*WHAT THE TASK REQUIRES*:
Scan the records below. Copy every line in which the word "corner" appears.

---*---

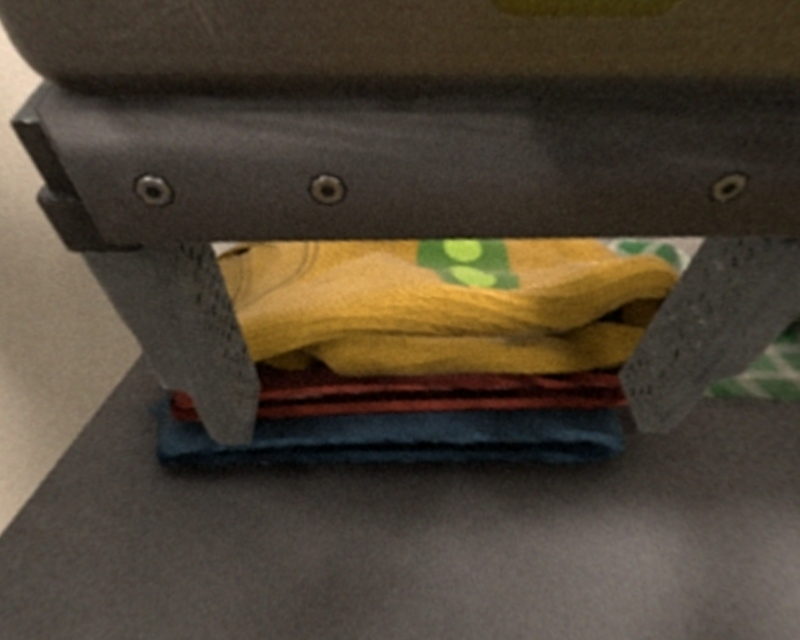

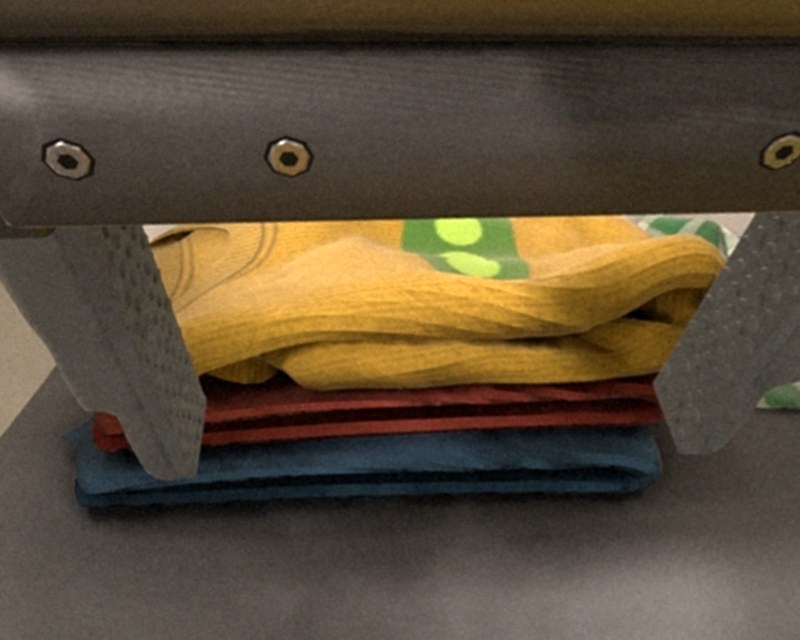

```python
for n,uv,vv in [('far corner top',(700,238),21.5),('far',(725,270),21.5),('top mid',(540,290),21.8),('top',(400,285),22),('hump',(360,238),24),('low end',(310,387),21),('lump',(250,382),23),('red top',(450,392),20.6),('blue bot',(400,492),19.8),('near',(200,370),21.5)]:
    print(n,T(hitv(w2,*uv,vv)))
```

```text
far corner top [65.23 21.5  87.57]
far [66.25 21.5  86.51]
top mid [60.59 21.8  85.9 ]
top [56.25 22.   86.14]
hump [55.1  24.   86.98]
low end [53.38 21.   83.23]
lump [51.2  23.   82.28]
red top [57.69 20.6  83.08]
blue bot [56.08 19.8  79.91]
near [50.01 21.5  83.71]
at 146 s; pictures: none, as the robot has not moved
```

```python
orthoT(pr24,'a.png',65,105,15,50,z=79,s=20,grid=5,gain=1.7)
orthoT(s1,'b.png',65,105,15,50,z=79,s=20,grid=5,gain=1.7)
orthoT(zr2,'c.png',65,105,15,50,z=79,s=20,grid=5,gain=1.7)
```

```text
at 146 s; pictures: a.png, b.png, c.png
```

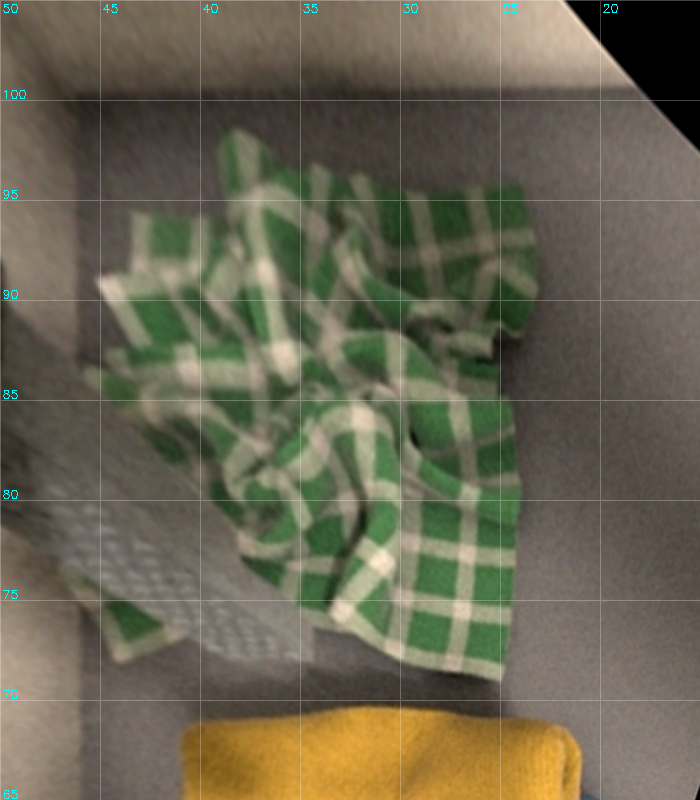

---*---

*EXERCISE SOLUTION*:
for n,uv,vv in [('far corner top',(700,238),21.5),('far',(725,270),21.5),('top mid',(540,290),21.8),('top',(400,285),22),('hump',(360,238),24),('low end',(310,387),21),('lump',(250,382),23),('red top',(450,392),20.6),('blue bot',(400,492),19.8),('near',(200,370),21.5)]:
far corner top [65.23 21.5  87.57]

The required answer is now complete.